No worries! Just perform the actions you did previous to encounter this issue (including playing for a really long time). Start a PLOG right after you start experiencing any ill effects, and viola, we'll be able to analyze just what's making this nasty bug.
After extended playing, it stuffs itself so full of RAM that it crashes.
Only solution so far has been switching back to DirectX9 where - for whatever reason - it doesn't occur.
The only reason I can think of why windowed mode would produce smooth frames in comparison is because it is enabling Vsync / buffering frames.
This allows your GPU to rest, essentially... but it has a downside : ~20 FPS less as well as increased input delay. (1 extra frame, so 16ms @ 60 fps, and 32ms @ 30fps)
It's essentially the same as being fullscreen but using Vsync in the graphics options.
I am still not convinced that your card is not failing, however. It can't just be poor performance / age... other cards similar to yours run (albiet poorly) without those hitches.
Have you ran any artifacting tests?
EVGA OC Tester or ATI tool or even Furmark and OCCT tester and Kombuster - are all GPU stress tests, with the first two able to error / artifact check your GPU.
If they display no artifacting and no loss of performance (you should be watching GPU-z when these are running to ensure its not downclocking itself) then I guess it just has to be the old performance of your card.. and you can try that ultra low res mod : http://steamcommunity.com/sharedfiles/filedetails/?id=189793180
edit: confirm you have reinstalled directx?
edit2: confirm that you cannot reproduce the issue when using fullscreen + Vsync
I apologize for the delay in responding to this, life got busy... but that's also what allowed me to figure it out. With a changing schedule I started playing NS2 at other times and other things during times that would be NS2... which then started experiencing odd issues with performance. The specific nature of the problems lead me to delve into my system and chart WHEN these issues appeared...

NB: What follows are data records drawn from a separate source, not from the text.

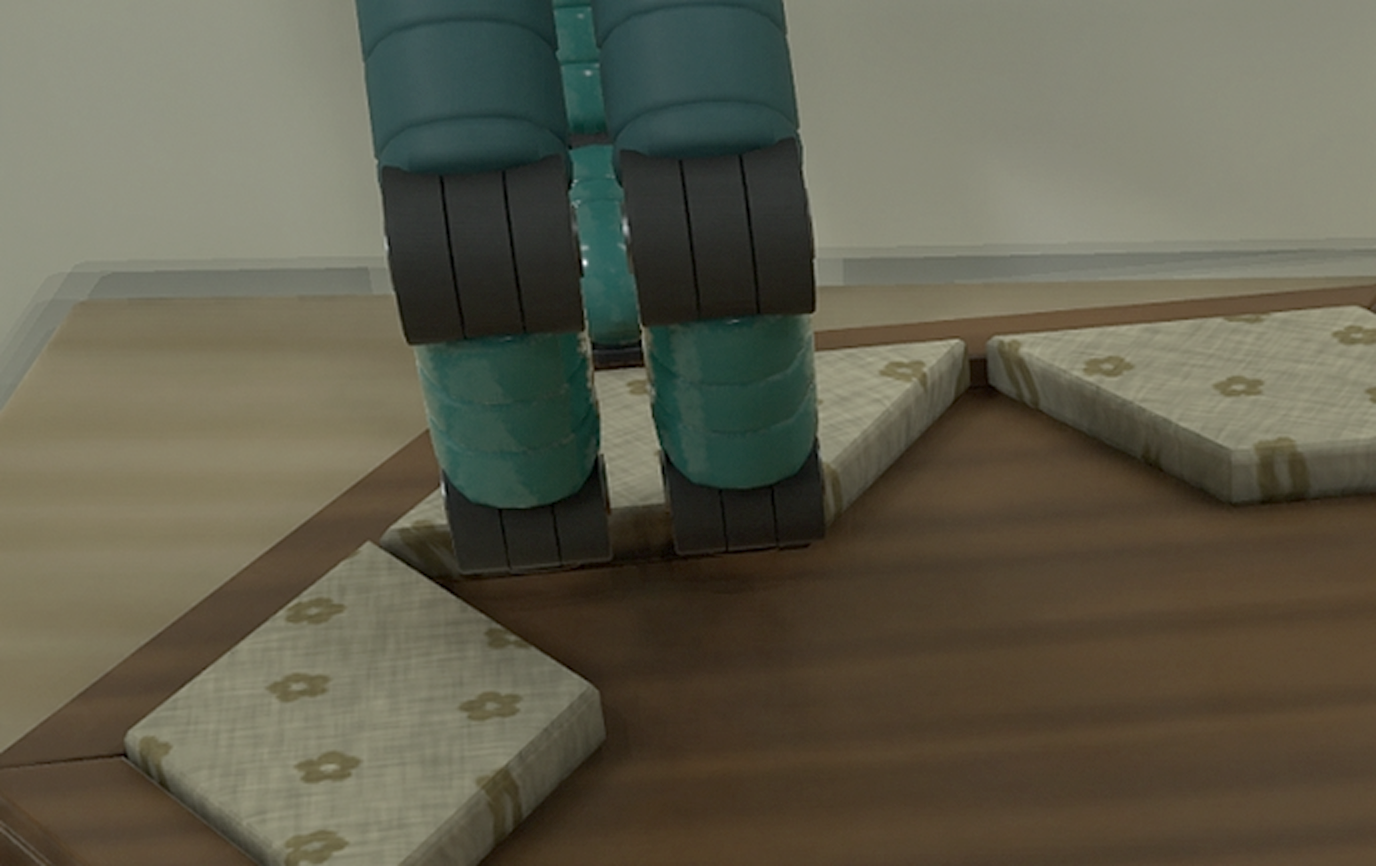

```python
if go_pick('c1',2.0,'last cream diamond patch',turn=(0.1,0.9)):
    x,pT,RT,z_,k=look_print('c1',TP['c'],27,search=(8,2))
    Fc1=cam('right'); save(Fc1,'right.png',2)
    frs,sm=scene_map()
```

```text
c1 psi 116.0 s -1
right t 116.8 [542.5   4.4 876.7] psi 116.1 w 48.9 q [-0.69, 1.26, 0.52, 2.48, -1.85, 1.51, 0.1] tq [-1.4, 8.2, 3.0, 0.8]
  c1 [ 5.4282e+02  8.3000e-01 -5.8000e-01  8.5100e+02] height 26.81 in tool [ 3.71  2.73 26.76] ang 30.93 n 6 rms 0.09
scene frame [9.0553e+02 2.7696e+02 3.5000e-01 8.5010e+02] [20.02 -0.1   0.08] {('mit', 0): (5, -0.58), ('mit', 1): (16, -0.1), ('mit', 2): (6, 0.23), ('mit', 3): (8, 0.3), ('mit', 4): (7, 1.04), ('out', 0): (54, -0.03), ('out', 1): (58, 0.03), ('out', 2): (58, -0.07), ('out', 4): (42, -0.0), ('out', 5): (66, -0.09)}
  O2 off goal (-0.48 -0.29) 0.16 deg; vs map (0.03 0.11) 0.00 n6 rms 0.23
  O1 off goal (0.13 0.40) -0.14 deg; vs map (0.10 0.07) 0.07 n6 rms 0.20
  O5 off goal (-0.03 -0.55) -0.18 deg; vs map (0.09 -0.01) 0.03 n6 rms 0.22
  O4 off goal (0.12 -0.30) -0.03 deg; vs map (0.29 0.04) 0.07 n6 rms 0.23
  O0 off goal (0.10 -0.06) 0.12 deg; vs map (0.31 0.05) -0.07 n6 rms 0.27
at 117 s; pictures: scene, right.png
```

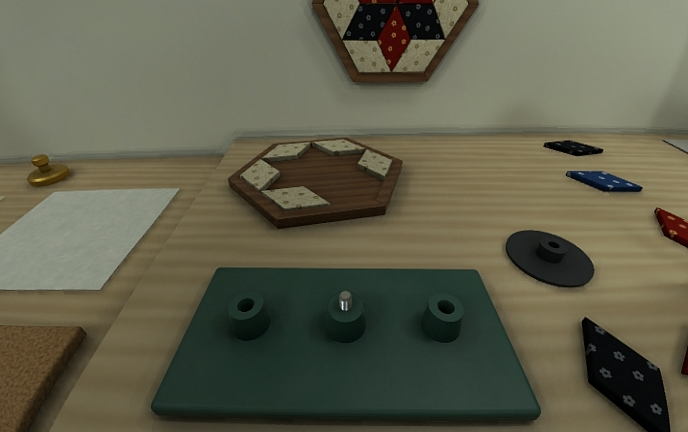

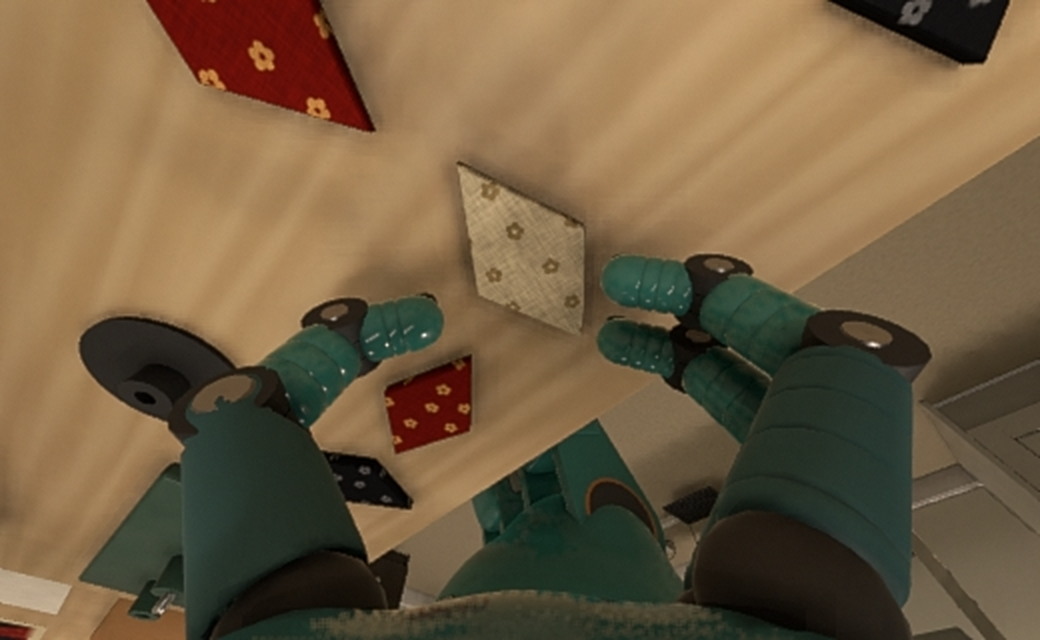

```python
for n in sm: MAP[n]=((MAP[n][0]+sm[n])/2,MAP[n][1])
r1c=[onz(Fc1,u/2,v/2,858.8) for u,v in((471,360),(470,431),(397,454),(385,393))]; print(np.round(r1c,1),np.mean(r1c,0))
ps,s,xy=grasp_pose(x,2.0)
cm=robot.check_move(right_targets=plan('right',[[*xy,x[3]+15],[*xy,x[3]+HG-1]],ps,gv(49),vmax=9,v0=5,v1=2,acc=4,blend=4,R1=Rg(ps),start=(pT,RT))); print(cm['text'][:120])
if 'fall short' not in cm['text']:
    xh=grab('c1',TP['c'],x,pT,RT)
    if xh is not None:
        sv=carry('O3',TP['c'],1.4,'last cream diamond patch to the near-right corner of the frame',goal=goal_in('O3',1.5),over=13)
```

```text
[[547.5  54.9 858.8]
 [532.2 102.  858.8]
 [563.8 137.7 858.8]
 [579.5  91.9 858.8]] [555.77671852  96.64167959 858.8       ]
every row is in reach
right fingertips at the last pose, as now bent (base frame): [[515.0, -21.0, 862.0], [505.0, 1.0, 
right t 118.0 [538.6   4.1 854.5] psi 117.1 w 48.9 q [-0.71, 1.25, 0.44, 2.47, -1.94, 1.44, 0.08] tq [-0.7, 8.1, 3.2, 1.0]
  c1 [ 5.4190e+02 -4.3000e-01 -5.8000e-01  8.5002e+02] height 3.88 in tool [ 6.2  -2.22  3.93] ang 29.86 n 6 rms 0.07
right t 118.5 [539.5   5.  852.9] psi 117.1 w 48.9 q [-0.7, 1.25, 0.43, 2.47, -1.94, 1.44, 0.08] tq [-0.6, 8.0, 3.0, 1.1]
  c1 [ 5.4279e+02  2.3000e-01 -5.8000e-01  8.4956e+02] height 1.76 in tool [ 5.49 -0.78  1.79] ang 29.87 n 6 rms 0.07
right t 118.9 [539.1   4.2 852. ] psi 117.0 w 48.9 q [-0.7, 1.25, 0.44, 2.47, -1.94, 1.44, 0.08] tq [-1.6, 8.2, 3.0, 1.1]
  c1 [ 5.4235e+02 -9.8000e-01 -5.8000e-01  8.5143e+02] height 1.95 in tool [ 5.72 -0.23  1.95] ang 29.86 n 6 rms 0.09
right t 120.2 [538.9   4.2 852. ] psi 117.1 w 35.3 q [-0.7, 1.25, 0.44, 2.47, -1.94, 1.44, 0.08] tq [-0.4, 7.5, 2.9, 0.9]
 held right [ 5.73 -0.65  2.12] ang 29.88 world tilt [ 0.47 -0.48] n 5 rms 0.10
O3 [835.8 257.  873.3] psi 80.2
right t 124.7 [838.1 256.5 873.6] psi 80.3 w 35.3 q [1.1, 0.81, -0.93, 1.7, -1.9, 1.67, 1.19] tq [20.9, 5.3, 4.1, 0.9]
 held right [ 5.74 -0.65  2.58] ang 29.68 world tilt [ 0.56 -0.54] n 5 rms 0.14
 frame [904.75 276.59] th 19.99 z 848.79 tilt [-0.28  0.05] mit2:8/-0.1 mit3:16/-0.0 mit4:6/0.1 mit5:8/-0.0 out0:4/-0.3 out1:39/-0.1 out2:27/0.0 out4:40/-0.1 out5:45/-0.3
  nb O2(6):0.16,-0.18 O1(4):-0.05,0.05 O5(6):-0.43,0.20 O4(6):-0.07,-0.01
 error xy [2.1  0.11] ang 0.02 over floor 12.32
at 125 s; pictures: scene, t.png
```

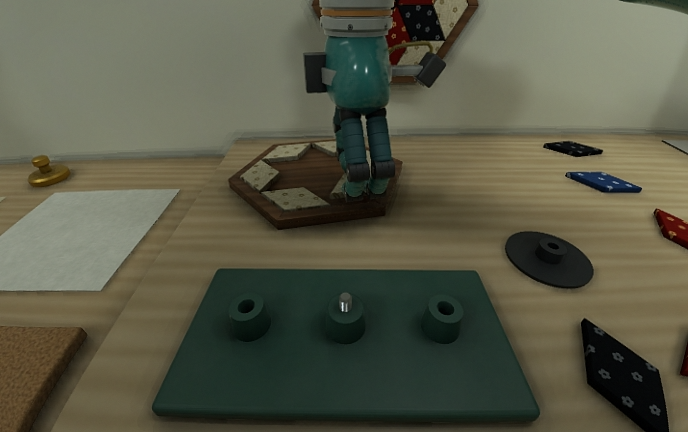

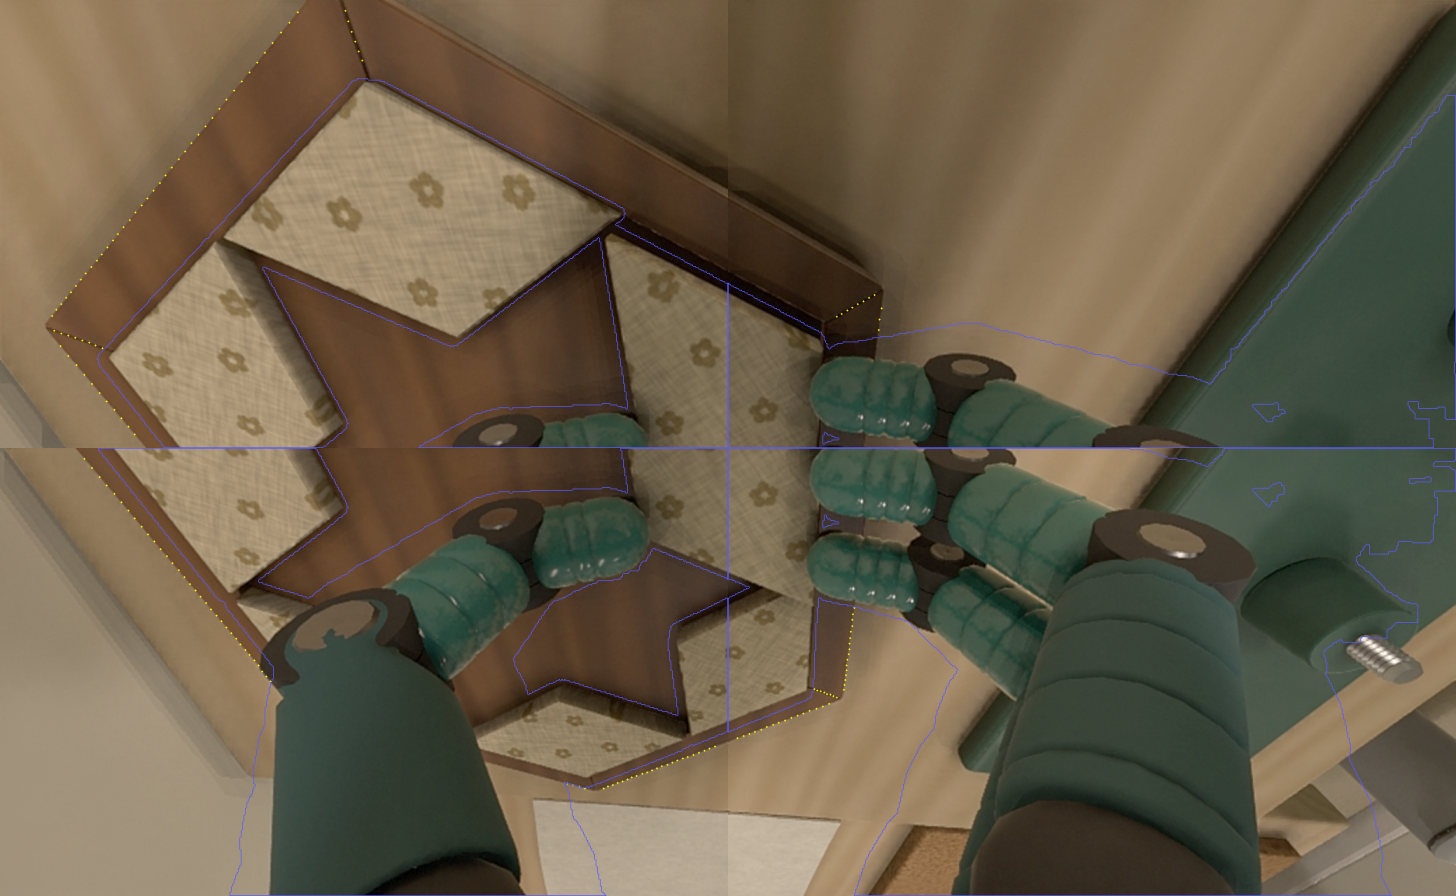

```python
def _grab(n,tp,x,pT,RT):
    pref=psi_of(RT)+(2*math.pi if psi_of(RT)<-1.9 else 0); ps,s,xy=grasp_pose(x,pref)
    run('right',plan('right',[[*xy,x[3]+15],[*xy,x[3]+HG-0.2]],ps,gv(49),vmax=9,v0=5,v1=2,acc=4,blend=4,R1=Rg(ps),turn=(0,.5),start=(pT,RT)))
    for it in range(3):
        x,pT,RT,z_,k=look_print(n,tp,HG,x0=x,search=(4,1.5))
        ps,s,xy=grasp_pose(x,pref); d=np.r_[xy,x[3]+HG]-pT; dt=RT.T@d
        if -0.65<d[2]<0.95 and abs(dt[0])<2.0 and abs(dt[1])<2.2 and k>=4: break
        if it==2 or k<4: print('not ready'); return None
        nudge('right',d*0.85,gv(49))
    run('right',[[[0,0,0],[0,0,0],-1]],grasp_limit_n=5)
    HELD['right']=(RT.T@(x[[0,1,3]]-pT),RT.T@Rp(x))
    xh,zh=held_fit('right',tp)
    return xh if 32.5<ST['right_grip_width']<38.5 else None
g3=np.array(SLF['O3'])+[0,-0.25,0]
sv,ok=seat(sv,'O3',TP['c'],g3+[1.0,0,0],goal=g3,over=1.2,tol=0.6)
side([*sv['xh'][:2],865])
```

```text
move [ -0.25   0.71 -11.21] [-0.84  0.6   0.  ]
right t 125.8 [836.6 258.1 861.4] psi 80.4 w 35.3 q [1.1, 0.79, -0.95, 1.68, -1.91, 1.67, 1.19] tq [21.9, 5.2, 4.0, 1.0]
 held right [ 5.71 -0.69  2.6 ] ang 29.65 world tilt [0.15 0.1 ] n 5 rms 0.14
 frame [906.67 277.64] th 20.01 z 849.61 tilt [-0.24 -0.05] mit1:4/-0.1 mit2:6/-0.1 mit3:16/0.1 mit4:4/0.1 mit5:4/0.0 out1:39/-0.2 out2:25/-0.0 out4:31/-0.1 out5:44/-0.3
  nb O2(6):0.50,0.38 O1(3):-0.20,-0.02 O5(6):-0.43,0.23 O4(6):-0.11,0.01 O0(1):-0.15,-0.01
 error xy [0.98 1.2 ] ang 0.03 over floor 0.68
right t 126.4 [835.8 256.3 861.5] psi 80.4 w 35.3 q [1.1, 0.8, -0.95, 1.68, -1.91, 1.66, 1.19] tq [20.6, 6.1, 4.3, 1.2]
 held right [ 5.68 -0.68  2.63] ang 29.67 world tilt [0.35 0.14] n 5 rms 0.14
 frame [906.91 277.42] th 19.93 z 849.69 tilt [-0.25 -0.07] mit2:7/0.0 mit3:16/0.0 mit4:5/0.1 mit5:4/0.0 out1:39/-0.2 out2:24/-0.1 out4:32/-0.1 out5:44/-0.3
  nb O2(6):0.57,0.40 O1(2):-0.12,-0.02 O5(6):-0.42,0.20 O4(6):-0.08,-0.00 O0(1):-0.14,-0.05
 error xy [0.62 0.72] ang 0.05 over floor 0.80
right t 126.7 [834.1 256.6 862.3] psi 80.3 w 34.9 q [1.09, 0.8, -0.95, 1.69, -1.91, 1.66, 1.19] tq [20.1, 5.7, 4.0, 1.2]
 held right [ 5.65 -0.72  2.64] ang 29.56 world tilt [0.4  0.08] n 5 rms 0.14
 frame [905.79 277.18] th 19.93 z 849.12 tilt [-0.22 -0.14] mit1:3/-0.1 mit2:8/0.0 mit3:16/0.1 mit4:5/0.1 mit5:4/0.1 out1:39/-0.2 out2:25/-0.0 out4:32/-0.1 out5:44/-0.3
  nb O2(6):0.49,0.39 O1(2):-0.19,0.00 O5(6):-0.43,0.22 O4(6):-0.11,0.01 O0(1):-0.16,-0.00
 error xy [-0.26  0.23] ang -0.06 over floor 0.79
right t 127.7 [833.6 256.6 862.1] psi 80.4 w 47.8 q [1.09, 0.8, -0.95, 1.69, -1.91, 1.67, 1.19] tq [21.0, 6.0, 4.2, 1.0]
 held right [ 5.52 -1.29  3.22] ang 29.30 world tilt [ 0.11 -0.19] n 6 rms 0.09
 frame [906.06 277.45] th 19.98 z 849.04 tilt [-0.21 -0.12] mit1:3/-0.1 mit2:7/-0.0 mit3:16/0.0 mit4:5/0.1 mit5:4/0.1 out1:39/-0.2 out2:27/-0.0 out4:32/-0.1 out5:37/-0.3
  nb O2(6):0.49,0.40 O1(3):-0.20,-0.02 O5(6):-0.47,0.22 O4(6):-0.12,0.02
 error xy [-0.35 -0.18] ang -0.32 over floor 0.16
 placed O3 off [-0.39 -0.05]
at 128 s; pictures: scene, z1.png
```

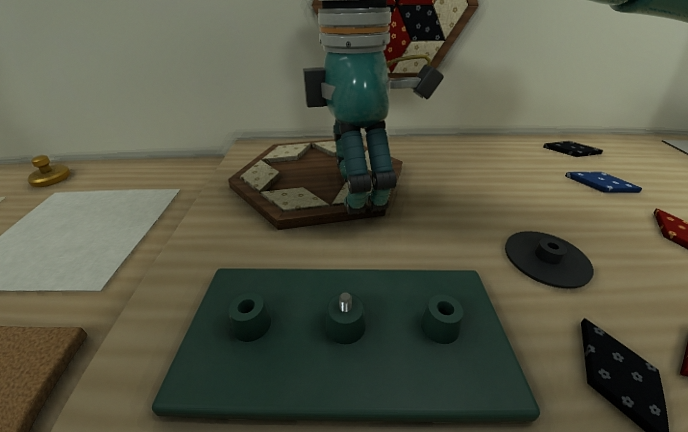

I won't bore you with the incredibly odd exacting details, but SOME combination of the BITS and windows update services, with my own unique series of windows updates, leads to some incredible system errors. Like it not realizing that I'm at the computer. And prioritizing peak time as "downtime" to suck up up to 1.8GB of memory while strangling the private memory addresses of everything else. I was playing in such long sessions that i was literally running into the times when windows thought I'd be asleep.
Disabling BITS ***and*** all automatic functions of windows updates has fixed the problem for me, at least until I can bother re-imaging my machine. But the error itself is simply windows strangling the memory out of every other process - just in case anyone runs into this similar set of circumstances.
Last thing: One of the reasons I couldn't immediately determine that my system was actually using this memory is because it was, essentially, hidden inside normal system processes. Obviously windows update isn't supposed to eat ~2GB of memory, but who expects to check? Chalk it up to user error, I suppose. Thanks for the support xoxoxoxo
In any case, thanks for the in depth report... very very odd, still..
I believe it is.
You absolutely do not want to run with either windows updates or bits off, and I strongly suggest to reinstall (or possibly fix) as soon as possible.
Fun detail, windows support in terms of updates on a supported OS, (vista or higher) are free to all. (mail)
Bits basicly downloads stuff on the background in terms of bandwidth. This used to be a utter royal pain, but has been fixed long long long ago.
There is also absolutely no reason any windows update should grab that memory.
I would expect worse cause scenario and not wait on that reinstall.
Do not assume that its theirs by default, its actually rare that such bugs make it into live.
Anyway, to continue on the track of reporting we'd first need to know what actually is truly wrong.
Bits is MS software yes, but non MS software can call upon such things so the culprit may very well not be MS based.